Dec 21, 2025 8:07 AM in response to shchf

The test conditions Apple uses to produce their battery marketing data are using ONE simple App to play one web stream in a limited-size window and brightness turned down Very low. NOTHING MORE.


If you do exactly that, then Apple suggests (but does not warrant) that you will get similar results. What you are describing you are actually doing is NOT "very light work".


--------

When you set it down in one place, or set it down for the night, Plug it in. Then you won’t CARE whether it would drain the battery. 


from tech specs here:


MacBook Pro (14-inch, M5) - Tech Specs - Apple Support


Battery and Power

M5 *4


  • Up to 24 hours video streaming
  • Up to 16 hours wireless web
  • 72.4-watt-hour lithium-polymer battery
  • 70W USB-C Power Adapter
  • USB-C to MagSafe 3 Cable
  • Fast-charge capable with 96W or higher USB-C Power Adapter


*4) Testing conducted by Apple in September 2025 using preproduction 14-inch MacBook Pro systems with Apple M5, 10-core CPU, 10-core GPU, 24GB of unified memory, and 1TB SSD. Wireless web battery life tested by browsing 25 popular websites while connected to Wi-Fi. Video streaming battery life tested with 1080p content in Safari while connected to Wi-Fi. Display brightness set to 8 clicks from the bottom and keyboard backlight was off. Battery life varies by use and configuration. See apple.com/batteries for more information.



Dec 21, 2025 8:15 AM in response to shchf

Your computer sounds like it is working great.

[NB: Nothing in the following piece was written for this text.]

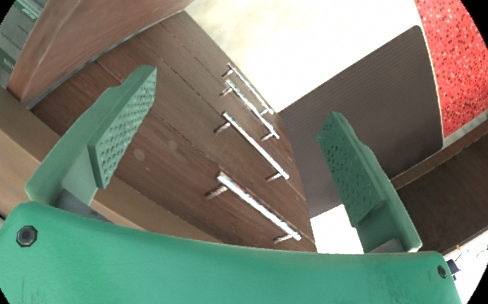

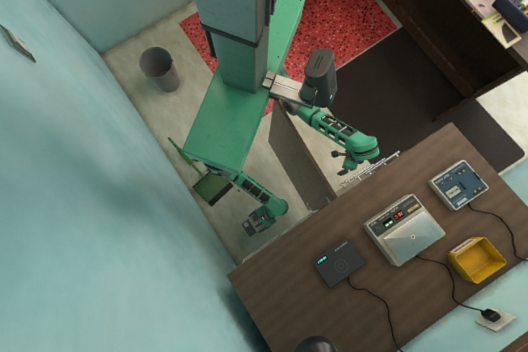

By far the easiest way to cause poor performance, instability, overheating and crashing is to install ANY third-party speeder-uppers, Cleaners, Optimizers, Virus scanners, Bit Torrent, or a VPN that you installed yourself. 


if you would like Readers to give you a detailed analysis of exactly what resources are being used where, post an etrecheck report.

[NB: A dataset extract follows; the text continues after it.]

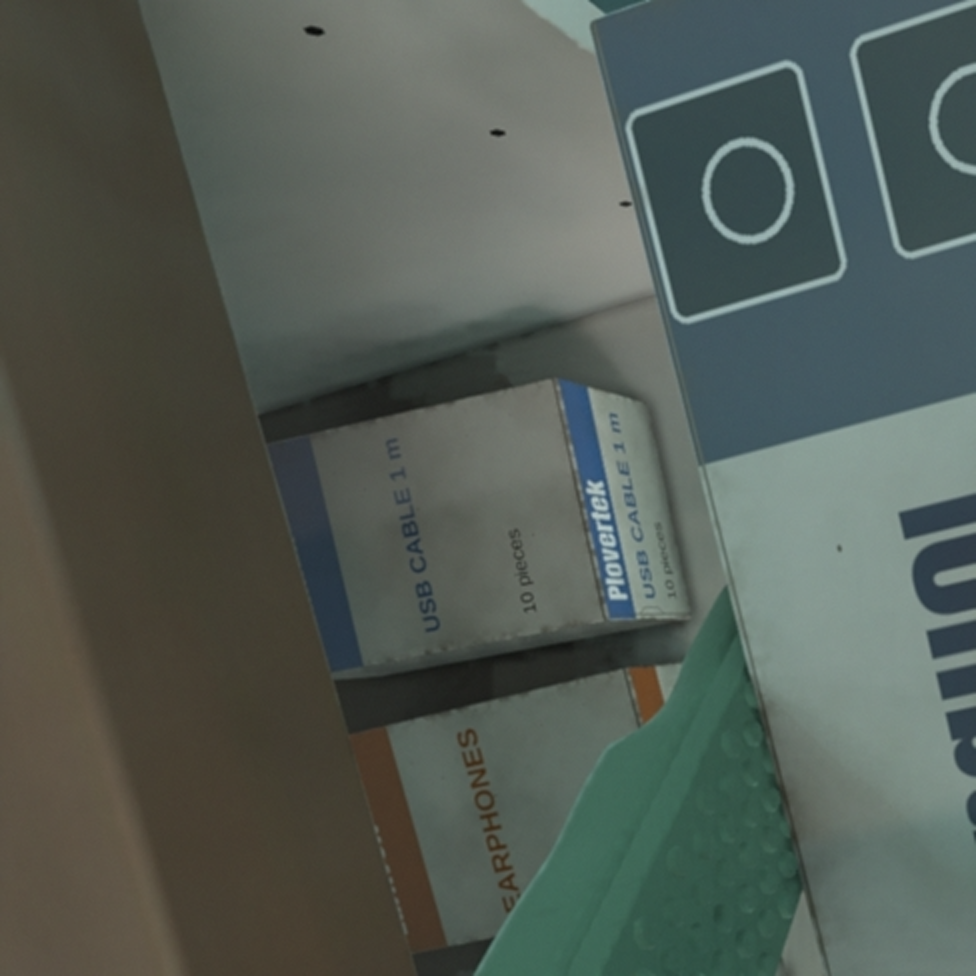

Dec 21, 2025 8:17 AM in response to shchf

Etrecheck:

Consider downloading and running this little "discovery" utility, Etrecheck. It changes NOTHING. Etrecheck was developed by a senior contributor here, and uses mostly system calls and simple tests to collect often-needed information.


it contains little tests for speeds of devices, CPU utilization, memory usage, energy usage and a digest of recent problems, in one easy to use package. it does not even need to be Installed. Because less can be learned when your Mac is running great, best time to run is when your problems are actually occurring, if possible.

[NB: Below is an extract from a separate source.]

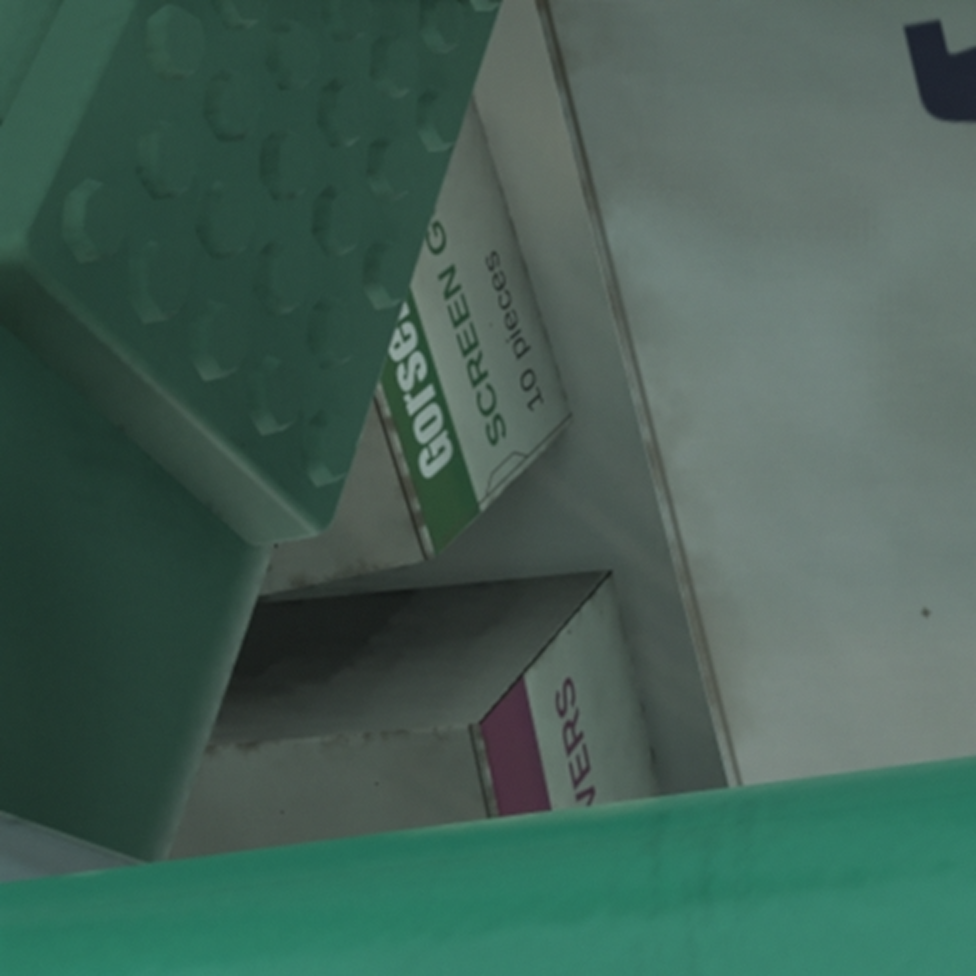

if you follow the directions faithfully, its report (pre-laundered of all personally-identifiable information) can be "Shared" to the System ClipBoard, then Pasted into an ‘Additional Text’ window in a reply on the forums.


Use Etrecheck Pro for free:

http://Etrecheck.com


The amount of data you get can be daunting. If you POST your report, some Readers here are willing to look over those reports, and can provide valuable insights.


then start a reply on the forums, click the "Additional text"icon in the reply footer, and PASTE


Dec 21, 2025 10:13 AM in response to shchf

shchf wrote:

So just to make sure your point is that what I'm experiencing (1 percent drop every 5 minutes while using only apps like Chatgpt, pages and safari) is fine and nothing weird?

That sounds pretty good to me, based on what I have seen with some newer Macs. "Using Safari" can be very different for different people. If there are many windows or tabs open, and even one is broadcasting video (say, from advertising) continuously (many sites do that), that can drain a battery rapidly. ChatGPT -- don't know how much it taxes a computer. "Using ... apps like ..." -- well it depends how many such apps you are using and what they are doing. If you have anything like anti-virus, those can tax a battery also.


At work, almost no one can get 8 hours of computer use just off the battery.


I guess my question would be similar to Grant's point in their earlier post -- why are you trying to run a laptop all day on a battery? Battery life is degraded in such daily use scenarios; to maximize battery longevity, connect the laptop to power whenever it is available and let the battery health management that is built in to the Apple MacOS manage the battery levels.